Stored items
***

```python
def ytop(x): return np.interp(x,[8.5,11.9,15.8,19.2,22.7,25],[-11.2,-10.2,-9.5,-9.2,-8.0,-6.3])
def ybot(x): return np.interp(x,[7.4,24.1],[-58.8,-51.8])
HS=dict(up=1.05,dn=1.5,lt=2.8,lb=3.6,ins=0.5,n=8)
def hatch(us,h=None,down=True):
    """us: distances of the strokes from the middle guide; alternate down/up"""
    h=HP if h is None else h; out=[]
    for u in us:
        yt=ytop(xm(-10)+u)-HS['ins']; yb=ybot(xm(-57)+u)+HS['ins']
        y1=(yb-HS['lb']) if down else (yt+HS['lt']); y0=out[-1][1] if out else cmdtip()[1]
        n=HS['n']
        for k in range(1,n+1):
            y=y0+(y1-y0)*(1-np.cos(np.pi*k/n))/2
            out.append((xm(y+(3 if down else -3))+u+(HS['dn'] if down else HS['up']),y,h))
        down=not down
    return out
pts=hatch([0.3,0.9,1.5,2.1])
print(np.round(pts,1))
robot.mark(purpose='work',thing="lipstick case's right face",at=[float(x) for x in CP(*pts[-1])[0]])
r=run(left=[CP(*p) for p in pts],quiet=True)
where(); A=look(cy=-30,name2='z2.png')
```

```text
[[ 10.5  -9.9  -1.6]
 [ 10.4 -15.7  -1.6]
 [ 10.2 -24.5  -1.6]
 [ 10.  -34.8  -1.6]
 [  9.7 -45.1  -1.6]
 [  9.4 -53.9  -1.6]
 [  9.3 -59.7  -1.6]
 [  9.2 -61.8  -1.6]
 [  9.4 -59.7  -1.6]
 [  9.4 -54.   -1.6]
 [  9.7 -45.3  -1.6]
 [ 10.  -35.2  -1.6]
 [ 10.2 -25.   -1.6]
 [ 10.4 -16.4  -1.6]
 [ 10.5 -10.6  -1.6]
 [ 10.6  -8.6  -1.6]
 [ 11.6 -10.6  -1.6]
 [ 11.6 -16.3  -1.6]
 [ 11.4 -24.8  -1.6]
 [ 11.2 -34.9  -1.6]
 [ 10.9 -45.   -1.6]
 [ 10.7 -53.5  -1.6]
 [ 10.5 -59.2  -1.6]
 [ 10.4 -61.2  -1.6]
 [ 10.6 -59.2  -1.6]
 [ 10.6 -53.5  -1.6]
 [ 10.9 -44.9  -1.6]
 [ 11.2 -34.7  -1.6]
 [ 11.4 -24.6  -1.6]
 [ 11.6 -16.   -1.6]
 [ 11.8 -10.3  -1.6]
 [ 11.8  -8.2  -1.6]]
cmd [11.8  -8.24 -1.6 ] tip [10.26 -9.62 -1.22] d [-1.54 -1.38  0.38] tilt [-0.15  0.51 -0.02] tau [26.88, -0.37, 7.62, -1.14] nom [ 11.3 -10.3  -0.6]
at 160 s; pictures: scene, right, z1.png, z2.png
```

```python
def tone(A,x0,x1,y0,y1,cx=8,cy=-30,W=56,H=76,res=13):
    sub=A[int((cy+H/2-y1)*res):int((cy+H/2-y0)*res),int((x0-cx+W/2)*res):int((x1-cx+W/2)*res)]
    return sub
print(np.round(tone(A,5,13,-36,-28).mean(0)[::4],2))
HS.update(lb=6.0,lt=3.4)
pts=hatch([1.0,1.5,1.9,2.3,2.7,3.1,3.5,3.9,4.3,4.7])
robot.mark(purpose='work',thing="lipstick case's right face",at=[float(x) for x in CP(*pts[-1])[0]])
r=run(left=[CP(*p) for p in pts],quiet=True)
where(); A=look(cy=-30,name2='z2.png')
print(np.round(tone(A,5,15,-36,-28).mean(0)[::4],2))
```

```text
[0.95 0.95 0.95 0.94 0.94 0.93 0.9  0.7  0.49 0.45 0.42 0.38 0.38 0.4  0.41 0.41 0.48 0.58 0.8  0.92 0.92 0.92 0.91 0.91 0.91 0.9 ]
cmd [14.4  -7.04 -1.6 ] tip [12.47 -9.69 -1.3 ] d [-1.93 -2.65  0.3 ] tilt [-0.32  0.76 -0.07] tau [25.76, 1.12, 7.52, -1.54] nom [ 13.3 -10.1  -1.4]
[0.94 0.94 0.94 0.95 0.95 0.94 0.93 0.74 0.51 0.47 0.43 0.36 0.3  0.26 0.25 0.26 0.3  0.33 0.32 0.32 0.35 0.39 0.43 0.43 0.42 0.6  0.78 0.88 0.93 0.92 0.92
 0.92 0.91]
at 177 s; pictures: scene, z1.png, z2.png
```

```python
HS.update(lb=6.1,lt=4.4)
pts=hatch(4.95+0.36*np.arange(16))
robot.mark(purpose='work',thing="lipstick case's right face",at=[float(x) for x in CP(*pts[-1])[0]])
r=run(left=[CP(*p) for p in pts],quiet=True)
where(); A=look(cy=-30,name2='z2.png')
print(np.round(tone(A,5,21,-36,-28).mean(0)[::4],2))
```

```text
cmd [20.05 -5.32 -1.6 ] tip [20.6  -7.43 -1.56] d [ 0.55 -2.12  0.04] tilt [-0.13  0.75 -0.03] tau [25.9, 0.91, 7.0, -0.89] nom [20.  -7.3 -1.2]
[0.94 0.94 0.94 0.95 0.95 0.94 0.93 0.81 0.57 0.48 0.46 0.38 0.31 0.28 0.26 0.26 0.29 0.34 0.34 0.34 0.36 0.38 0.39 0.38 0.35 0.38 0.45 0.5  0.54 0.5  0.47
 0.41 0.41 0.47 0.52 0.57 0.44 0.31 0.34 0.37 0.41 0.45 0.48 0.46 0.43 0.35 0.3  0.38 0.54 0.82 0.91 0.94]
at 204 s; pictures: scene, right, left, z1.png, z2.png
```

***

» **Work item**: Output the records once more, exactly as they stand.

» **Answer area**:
```python
def ytop(x): return np.interp(x,[8.5,11.9,15.8,19.2,22.7,25],[-11.2,-10.2,-9.5,-9.2,-8.0,-6.3])
def ybot(x): return np.interp(x,[7.4,24.1],[-58.8,-51.8])
HS=dict(up=1.05,dn=1.5,lt=2.8,lb=3.6,ins=0.5,n=8)
def hatch(us,h=None,down=True):
    """us: distances of the strokes from the middle guide; alternate down/up"""
    h=HP if h is None else h; out=[]
    for u in us:
        yt=ytop(xm(-10)+u)-HS['ins']; yb=ybot(xm(-57)+u)+HS['ins']
        y1=(yb-HS['lb']) if down else (yt+HS['lt']); y0=out[-1][1] if out else cmdtip()[1]
        n=HS['n']
        for k in range(1,n+1):
            y=y0+(y1-y0)*(1-np.cos(np.pi*k/n))/2
            out.append((xm(y+(3 if down else -3))+u+(HS['dn'] if down else HS['up']),y,h))
        down=not down
    return out
pts=hatch([0.3,0.9,1.5,2.1])
print(np.round(pts,1))
robot.mark(purpose='work',thing="lipstick case's right face",at=[float(x) for x in CP(*pts[-1])[0]])
r=run(left=[CP(*p) for p in pts],quiet=True)
where(); A=look(cy=-30,name2='z2.png')
```

```text
[[ 10.5  -9.9  -1.6]
 [ 10.4 -15.7  -1.6]
 [ 10.2 -24.5  -1.6]
 [ 10.  -34.8  -1.6]
 [  9.7 -45.1  -1.6]
 [  9.4 -53.9  -1.6]
 [  9.3 -59.7  -1.6]
 [  9.2 -61.8  -1.6]
 [  9.4 -59.7  -1.6]
 [  9.4 -54.   -1.6]
 [  9.7 -45.3  -1.6]
 [ 10.  -35.2  -1.6]
 [ 10.2 -25.   -1.6]
 [ 10.4 -16.4  -1.6]
 [ 10.5 -10.6  -1.6]
 [ 10.6  -8.6  -1.6]
 [ 11.6 -10.6  -1.6]
 [ 11.6 -16.3  -1.6]
 [ 11.4 -24.8  -1.6]
 [ 11.2 -34.9  -1.6]
 [ 10.9 -45.   -1.6]
 [ 10.7 -53.5  -1.6]
 [ 10.5 -59.2  -1.6]
 [ 10.4 -61.2  -1.6]
 [ 10.6 -59.2  -1.6]
 [ 10.6 -53.5  -1.6]
 [ 10.9 -44.9  -1.6]
 [ 11.2 -34.7  -1.6]
 [ 11.4 -24.6  -1.6]
 [ 11.6 -16.   -1.6]
 [ 11.8 -10.3  -1.6]
 [ 11.8  -8.2  -1.6]]
cmd [11.8  -8.24 -1.6 ] tip [10.26 -9.62 -1.22] d [-1.54 -1.38  0.38] tilt [-0.15  0.51 -0.02] tau [26.88, -0.37, 7.62, -1.14] nom [ 11.3 -10.3  -0.6]
at 160 s; pictures: scene, right, z1.png, z2.png
```

```python
def tone(A,x0,x1,y0,y1,cx=8,cy=-30,W=56,H=76,res=13):
    sub=A[int((cy+H/2-y1)*res):int((cy+H/2-y0)*res),int((x0-cx+W/2)*res):int((x1-cx+W/2)*res)]
    return sub
print(np.round(tone(A,5,13,-36,-28).mean(0)[::4],2))
HS.update(lb=6.0,lt=3.4)
pts=hatch([1.0,1.5,1.9,2.3,2.7,3.1,3.5,3.9,4.3,4.7])
robot.mark(purpose='work',thing="lipstick case's right face",at=[float(x) for x in CP(*pts[-1])[0]])
r=run(left=[CP(*p) for p in pts],quiet=True)
where(); A=look(cy=-30,name2='z2.png')
print(np.round(tone(A,5,15,-36,-28).mean(0)[::4],2))
```

```text
[0.95 0.95 0.95 0.94 0.94 0.93 0.9  0.7  0.49 0.45 0.42 0.38 0.38 0.4  0.41 0.41 0.48 0.58 0.8  0.92 0.92 0.92 0.91 0.91 0.91 0.9 ]
cmd [14.4  -7.04 -1.6 ] tip [12.47 -9.69 -1.3 ] d [-1.93 -2.65  0.3 ] tilt [-0.32  0.76 -0.07] tau [25.76, 1.12, 7.52, -1.54] nom [ 13.3 -10.1  -1.4]
[0.94 0.94 0.94 0.95 0.95 0.94 0.93 0.74 0.51 0.47 0.43 0.36 0.3  0.26 0.25 0.26 0.3  0.33 0.32 0.32 0.35 0.39 0.43 0.43 0.42 0.6  0.78 0.88 0.93 0.92 0.92
 0.92 0.91]
at 177 s; pictures: scene, z1.png, z2.png
```

```python
HS.update(lb=6.1,lt=4.4)
pts=hatch(4.95+0.36*np.arange(16))
robot.mark(purpose='work',thing="lipstick case's right face",at=[float(x) for x in CP(*pts[-1])[0]])
r=run(left=[CP(*p) for p in pts],quiet=True)
where(); A=look(cy=-30,name2='z2.png')
print(np.round(tone(A,5,21,-36,-28).mean(0)[::4],2))
```

```text
cmd [20.05 -5.32 -1.6 ] tip [20.6  -7.43 -1.56] d [ 0.55 -2.12  0.04] tilt [-0.13  0.75 -0.03] tau [25.9, 0.91, 7.0, -0.89] nom [20.  -7.3 -1.2]
[0.94 0.94 0.94 0.95 0.95 0.94 0.93 0.81 0.57 0.48 0.46 0.38 0.31 0.28 0.26 0.26 0.29 0.34 0.34 0.34 0.36 0.38 0.39 0.38 0.35 0.38 0.45 0.5  0.54 0.5  0.47
 0.41 0.41 0.47 0.52 0.57 0.44 0.31 0.34 0.37 0.41 0.45 0.48 0.46 0.43 0.35 0.3  0.38 0.54 0.82 0.91 0.94]
at 204 s; pictures: scene, right, left, z1.png, z2.png
```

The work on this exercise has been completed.